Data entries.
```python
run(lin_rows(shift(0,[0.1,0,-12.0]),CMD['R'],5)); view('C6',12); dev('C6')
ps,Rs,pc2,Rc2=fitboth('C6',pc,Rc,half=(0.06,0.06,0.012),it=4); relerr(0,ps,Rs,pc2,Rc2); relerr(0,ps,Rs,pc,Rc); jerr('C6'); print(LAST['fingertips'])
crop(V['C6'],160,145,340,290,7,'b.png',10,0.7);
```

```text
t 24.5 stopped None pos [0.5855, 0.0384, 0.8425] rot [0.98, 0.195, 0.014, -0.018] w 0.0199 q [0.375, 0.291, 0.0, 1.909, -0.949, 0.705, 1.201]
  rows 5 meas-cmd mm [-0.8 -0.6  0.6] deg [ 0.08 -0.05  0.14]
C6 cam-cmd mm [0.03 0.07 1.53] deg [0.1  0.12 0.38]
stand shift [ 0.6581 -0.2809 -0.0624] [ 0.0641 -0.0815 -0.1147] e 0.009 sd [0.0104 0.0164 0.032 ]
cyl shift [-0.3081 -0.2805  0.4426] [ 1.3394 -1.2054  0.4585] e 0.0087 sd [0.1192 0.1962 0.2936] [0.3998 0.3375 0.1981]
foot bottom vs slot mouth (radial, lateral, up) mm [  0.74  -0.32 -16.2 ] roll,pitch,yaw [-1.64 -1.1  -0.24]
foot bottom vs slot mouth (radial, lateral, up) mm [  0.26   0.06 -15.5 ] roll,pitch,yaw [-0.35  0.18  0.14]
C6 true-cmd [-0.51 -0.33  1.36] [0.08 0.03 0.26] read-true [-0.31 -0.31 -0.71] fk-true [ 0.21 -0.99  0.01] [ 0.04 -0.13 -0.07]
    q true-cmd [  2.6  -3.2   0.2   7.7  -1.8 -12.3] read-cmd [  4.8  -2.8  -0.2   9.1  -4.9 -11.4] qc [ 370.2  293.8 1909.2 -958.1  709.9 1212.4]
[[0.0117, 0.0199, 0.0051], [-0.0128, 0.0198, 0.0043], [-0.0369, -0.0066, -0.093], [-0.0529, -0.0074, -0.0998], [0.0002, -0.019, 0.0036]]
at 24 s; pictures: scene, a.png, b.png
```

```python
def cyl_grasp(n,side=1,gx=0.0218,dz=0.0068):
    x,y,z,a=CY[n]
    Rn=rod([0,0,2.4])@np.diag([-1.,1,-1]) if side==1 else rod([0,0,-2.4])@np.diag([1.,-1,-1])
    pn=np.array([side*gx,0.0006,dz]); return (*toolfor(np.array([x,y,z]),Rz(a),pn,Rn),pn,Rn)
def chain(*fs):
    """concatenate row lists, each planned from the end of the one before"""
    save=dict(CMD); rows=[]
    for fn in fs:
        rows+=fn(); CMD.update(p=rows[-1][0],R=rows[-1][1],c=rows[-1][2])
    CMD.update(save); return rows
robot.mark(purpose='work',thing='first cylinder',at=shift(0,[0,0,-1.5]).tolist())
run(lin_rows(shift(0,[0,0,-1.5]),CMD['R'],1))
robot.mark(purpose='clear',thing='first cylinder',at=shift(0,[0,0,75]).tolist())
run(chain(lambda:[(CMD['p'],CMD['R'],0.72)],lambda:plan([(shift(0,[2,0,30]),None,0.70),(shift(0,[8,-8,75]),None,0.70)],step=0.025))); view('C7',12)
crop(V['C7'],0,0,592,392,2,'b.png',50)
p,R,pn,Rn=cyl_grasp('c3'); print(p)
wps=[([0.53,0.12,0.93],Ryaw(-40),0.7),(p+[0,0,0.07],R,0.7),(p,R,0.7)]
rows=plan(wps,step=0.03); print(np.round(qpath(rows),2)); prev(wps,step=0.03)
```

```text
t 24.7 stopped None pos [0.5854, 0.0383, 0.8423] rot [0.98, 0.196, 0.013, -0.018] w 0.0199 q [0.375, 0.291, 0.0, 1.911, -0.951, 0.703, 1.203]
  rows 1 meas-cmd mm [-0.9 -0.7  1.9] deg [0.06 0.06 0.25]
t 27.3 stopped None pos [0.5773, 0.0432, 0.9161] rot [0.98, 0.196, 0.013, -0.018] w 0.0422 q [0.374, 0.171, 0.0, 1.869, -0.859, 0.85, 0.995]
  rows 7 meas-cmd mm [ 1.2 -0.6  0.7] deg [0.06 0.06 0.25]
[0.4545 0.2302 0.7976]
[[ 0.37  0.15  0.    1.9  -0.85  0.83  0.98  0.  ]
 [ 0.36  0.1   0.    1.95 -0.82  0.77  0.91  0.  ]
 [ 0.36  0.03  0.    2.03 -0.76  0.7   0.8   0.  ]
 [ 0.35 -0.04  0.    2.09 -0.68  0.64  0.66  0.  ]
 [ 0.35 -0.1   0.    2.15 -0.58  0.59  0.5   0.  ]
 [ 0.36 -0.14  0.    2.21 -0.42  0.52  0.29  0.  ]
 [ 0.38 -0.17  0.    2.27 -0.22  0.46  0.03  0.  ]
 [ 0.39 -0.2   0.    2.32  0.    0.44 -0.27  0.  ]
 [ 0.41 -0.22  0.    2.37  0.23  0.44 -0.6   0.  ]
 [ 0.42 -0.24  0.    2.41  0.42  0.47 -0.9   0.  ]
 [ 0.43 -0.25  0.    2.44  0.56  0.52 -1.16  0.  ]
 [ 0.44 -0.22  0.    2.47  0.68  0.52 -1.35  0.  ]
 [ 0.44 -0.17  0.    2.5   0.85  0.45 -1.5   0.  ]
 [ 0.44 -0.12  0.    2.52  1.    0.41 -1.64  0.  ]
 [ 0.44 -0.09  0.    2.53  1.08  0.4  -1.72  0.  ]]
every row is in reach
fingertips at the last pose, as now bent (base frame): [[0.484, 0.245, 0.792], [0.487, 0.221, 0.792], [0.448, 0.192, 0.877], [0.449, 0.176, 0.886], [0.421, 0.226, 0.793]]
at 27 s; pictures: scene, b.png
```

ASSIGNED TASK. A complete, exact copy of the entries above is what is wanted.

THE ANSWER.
```python
run(lin_rows(shift(0,[0.1,0,-12.0]),CMD['R'],5)); view('C6',12); dev('C6')
ps,Rs,pc2,Rc2=fitboth('C6',pc,Rc,half=(0.06,0.06,0.012),it=4); relerr(0,ps,Rs,pc2,Rc2); relerr(0,ps,Rs,pc,Rc); jerr('C6'); print(LAST['fingertips'])
crop(V['C6'],160,145,340,290,7,'b.png',10,0.7);
```

```text
t 24.5 stopped None pos [0.5855, 0.0384, 0.8425] rot [0.98, 0.195, 0.014, -0.018] w 0.0199 q [0.375, 0.291, 0.0, 1.909, -0.949, 0.705, 1.201]
  rows 5 meas-cmd mm [-0.8 -0.6  0.6] deg [ 0.08 -0.05  0.14]
C6 cam-cmd mm [0.03 0.07 1.53] deg [0.1  0.12 0.38]
stand shift [ 0.6581 -0.2809 -0.0624] [ 0.0641 -0.0815 -0.1147] e 0.009 sd [0.0104 0.0164 0.032 ]
cyl shift [-0.3081 -0.2805  0.4426] [ 1.3394 -1.2054  0.4585] e 0.0087 sd [0.1192 0.1962 0.2936] [0.3998 0.3375 0.1981]
foot bottom vs slot mouth (radial, lateral, up) mm [  0.74  -0.32 -16.2 ] roll,pitch,yaw [-1.64 -1.1  -0.24]
foot bottom vs slot mouth (radial, lateral, up) mm [  0.26   0.06 -15.5 ] roll,pitch,yaw [-0.35  0.18  0.14]
C6 true-cmd [-0.51 -0.33  1.36] [0.08 0.03 0.26] read-true [-0.31 -0.31 -0.71] fk-true [ 0.21 -0.99  0.01] [ 0.04 -0.13 -0.07]
    q true-cmd [  2.6  -3.2   0.2   7.7  -1.8 -12.3] read-cmd [  4.8  -2.8  -0.2   9.1  -4.9 -11.4] qc [ 370.2  293.8 1909.2 -958.1  709.9 1212.4]
[[0.0117, 0.0199, 0.0051], [-0.0128, 0.0198, 0.0043], [-0.0369, -0.0066, -0.093], [-0.0529, -0.0074, -0.0998], [0.0002, -0.019, 0.0036]]
at 24 s; pictures: scene, a.png, b.png
```

```python
def cyl_grasp(n,side=1,gx=0.0218,dz=0.0068):
    x,y,z,a=CY[n]
    Rn=rod([0,0,2.4])@np.diag([-1.,1,-1]) if side==1 else rod([0,0,-2.4])@np.diag([1.,-1,-1])
    pn=np.array([side*gx,0.0006,dz]); return (*toolfor(np.array([x,y,z]),Rz(a),pn,Rn),pn,Rn)
def chain(*fs):
    """concatenate row lists, each planned from the end of the one before"""
    save=dict(CMD); rows=[]
    for fn in fs:
        rows+=fn(); CMD.update(p=rows[-1][0],R=rows[-1][1],c=rows[-1][2])
    CMD.update(save); return rows
robot.mark(purpose='work',thing='first cylinder',at=shift(0,[0,0,-1.5]).tolist())
run(lin_rows(shift(0,[0,0,-1.5]),CMD['R'],1))
robot.mark(purpose='clear',thing='first cylinder',at=shift(0,[0,0,75]).tolist())
run(chain(lambda:[(CMD['p'],CMD['R'],0.72)],lambda:plan([(shift(0,[2,0,30]),None,0.70),(shift(0,[8,-8,75]),None,0.70)],step=0.025))); view('C7',12)
crop(V['C7'],0,0,592,392,2,'b.png',50)
p,R,pn,Rn=cyl_grasp('c3'); print(p)
wps=[([0.53,0.12,0.93],Ryaw(-40),0.7),(p+[0,0,0.07],R,0.7),(p,R,0.7)]
rows=plan(wps,step=0.03); print(np.round(qpath(rows),2)); prev(wps,step=0.03)
```

```text
t 24.7 stopped None pos [0.5854, 0.0383, 0.8423] rot [0.98, 0.196, 0.013, -0.018] w 0.0199 q [0.375, 0.291, 0.0, 1.911, -0.951, 0.703, 1.203]
  rows 1 meas-cmd mm [-0.9 -0.7  1.9] deg [0.06 0.06 0.25]
t 27.3 stopped None pos [0.5773, 0.0432, 0.9161] rot [0.98, 0.196, 0.013, -0.018] w 0.0422 q [0.374, 0.171, 0.0, 1.869, -0.859, 0.85, 0.995]
  rows 7 meas-cmd mm [ 1.2 -0.6  0.7] deg [0.06 0.06 0.25]
[0.4545 0.2302 0.7976]
[[ 0.37  0.15  0.    1.9  -0.85  0.83  0.98  0.  ]
 [ 0.36  0.1   0.    1.95 -0.82  0.77  0.91  0.  ]
 [ 0.36  0.03  0.    2.03 -0.76  0.7   0.8   0.  ]
 [ 0.35 -0.04  0.    2.09 -0.68  0.64  0.66  0.  ]
 [ 0.35 -0.1   0.    2.15 -0.58  0.59  0.5   0.  ]
 [ 0.36 -0.14  0.    2.21 -0.42  0.52  0.29  0.  ]
 [ 0.38 -0.17  0.    2.27 -0.22  0.46  0.03  0.  ]
 [ 0.39 -0.2   0.    2.32  0.    0.44 -0.27  0.  ]
 [ 0.41 -0.22  0.    2.37  0.23  0.44 -0.6   0.  ]
 [ 0.42 -0.24  0.    2.41  0.42  0.47 -0.9   0.  ]
 [ 0.43 -0.25  0.    2.44  0.56  0.52 -1.16  0.  ]
 [ 0.44 -0.22  0.    2.47  0.68  0.52 -1.35  0.  ]
 [ 0.44 -0.17  0.    2.5   0.85  0.45 -1.5   0.  ]
 [ 0.44 -0.12  0.    2.52  1.    0.41 -1.64  0.  ]
 [ 0.44 -0.09  0.    2.53  1.08  0.4  -1.72  0.  ]]
every row is in reach
fingertips at the last pose, as now bent (base frame): [[0.484, 0.245, 0.792], [0.487, 0.221, 0.792], [0.448, 0.192, 0.877], [0.449, 0.176, 0.886], [0.421, 0.226, 0.793]]
at 27 s; pictures: scene, b.png
```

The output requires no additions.